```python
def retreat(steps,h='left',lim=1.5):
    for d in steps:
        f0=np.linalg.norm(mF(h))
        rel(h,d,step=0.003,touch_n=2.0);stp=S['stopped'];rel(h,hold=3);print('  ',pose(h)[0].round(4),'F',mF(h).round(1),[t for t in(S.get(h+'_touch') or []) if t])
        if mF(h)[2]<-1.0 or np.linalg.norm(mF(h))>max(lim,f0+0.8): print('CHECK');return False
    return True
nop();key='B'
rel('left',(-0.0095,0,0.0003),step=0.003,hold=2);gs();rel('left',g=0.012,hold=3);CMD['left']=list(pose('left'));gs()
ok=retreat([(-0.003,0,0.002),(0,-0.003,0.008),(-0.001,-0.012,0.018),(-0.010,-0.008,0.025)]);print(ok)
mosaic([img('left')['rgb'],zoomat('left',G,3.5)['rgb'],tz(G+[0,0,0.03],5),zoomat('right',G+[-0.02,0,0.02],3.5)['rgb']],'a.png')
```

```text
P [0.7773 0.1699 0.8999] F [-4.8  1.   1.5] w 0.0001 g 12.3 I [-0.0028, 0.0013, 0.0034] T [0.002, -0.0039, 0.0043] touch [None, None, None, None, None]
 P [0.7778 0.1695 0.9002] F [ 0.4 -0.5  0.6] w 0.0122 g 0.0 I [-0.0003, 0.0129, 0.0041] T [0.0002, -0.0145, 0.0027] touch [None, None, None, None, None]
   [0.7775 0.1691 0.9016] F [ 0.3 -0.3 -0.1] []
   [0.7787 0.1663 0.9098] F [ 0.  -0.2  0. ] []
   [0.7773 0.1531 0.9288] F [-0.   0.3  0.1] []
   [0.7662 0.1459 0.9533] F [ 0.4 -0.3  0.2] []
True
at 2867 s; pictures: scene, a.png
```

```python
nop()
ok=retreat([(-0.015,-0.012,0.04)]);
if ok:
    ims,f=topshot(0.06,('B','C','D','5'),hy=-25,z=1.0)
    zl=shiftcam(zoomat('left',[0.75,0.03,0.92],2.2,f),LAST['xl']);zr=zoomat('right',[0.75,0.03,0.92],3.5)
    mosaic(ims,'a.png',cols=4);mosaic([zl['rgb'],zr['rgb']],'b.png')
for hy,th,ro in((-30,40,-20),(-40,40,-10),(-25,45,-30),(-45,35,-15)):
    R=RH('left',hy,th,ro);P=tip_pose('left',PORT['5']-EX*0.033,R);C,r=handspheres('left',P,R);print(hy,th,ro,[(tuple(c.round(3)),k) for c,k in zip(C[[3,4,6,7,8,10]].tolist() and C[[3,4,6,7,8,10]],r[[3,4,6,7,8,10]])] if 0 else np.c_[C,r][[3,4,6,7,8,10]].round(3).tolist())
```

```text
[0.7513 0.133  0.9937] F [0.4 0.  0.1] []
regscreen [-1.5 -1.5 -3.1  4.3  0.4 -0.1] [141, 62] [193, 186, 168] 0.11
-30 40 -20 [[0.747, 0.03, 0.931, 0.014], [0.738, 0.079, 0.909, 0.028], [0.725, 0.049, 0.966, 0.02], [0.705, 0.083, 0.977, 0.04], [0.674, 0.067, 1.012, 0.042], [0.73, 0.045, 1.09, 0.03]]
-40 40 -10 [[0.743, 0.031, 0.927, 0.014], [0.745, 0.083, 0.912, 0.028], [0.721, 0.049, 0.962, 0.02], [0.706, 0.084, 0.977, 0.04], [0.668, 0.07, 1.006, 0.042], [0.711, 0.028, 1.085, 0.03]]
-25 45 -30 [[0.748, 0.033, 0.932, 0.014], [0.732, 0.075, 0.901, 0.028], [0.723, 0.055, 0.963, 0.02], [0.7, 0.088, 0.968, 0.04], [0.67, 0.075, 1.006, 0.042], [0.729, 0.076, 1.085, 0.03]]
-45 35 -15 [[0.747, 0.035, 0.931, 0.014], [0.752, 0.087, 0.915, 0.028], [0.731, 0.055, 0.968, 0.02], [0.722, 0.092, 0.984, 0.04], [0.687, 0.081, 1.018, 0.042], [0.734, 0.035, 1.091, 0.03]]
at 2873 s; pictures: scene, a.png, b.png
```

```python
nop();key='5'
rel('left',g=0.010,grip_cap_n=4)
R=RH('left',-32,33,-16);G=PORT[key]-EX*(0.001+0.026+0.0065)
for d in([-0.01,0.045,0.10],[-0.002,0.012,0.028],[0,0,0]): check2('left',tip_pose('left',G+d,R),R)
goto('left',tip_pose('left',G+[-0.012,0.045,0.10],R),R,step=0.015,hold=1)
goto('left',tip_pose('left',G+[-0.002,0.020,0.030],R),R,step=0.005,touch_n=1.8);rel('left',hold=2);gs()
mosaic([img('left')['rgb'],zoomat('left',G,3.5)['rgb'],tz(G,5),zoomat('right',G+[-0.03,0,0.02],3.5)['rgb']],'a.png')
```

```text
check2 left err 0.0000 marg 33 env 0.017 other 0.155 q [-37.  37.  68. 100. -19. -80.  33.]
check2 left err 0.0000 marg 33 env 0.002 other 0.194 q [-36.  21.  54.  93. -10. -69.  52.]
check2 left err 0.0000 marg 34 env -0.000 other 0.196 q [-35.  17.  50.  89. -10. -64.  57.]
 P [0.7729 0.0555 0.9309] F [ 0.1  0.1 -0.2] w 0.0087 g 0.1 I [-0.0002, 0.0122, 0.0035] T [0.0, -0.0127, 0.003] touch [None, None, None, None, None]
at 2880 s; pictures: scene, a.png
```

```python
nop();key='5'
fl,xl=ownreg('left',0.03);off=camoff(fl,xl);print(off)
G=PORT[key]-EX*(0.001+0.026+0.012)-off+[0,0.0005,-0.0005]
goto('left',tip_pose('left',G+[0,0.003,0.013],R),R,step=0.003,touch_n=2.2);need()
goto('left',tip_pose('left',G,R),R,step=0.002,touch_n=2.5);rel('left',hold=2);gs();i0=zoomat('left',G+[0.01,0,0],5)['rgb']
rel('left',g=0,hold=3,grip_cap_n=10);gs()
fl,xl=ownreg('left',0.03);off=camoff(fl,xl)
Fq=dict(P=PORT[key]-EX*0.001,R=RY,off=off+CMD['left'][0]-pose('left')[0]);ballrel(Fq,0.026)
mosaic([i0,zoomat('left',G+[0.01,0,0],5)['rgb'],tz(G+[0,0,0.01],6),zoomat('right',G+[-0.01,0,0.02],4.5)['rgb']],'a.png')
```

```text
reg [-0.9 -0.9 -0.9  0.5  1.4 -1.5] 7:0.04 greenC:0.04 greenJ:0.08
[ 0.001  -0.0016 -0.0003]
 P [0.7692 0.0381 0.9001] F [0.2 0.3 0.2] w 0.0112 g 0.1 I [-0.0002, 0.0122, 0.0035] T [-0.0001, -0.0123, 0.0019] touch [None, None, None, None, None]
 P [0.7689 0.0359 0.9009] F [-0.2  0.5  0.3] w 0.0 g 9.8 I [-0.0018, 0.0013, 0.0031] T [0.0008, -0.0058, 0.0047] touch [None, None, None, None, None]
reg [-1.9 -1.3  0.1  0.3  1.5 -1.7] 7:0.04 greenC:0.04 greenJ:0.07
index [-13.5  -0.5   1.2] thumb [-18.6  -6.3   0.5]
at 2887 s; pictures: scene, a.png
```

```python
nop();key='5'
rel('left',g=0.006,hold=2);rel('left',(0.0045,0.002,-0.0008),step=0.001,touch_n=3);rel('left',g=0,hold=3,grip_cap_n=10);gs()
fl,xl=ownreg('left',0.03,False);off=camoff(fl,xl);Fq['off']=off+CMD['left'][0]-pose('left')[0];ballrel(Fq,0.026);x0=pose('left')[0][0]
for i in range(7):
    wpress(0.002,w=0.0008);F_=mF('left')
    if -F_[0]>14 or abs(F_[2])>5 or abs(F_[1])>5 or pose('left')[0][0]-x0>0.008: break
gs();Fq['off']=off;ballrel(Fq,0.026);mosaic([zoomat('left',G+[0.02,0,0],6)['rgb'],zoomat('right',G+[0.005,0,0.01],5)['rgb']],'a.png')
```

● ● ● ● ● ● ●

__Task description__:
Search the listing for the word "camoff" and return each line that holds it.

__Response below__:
fl,xl=ownreg('left',0.03);off=camoff(fl,xl);print(off)
fl,xl=ownreg('left',0.03);off=camoff(fl,xl)
fl,xl=ownreg('left',0.03,False);off=camoff(fl,xl);Fq['off']=off+CMD['left'][0]-pose('left')[0];ballrel(Fq,0.026);x0=pose('left')[0][0]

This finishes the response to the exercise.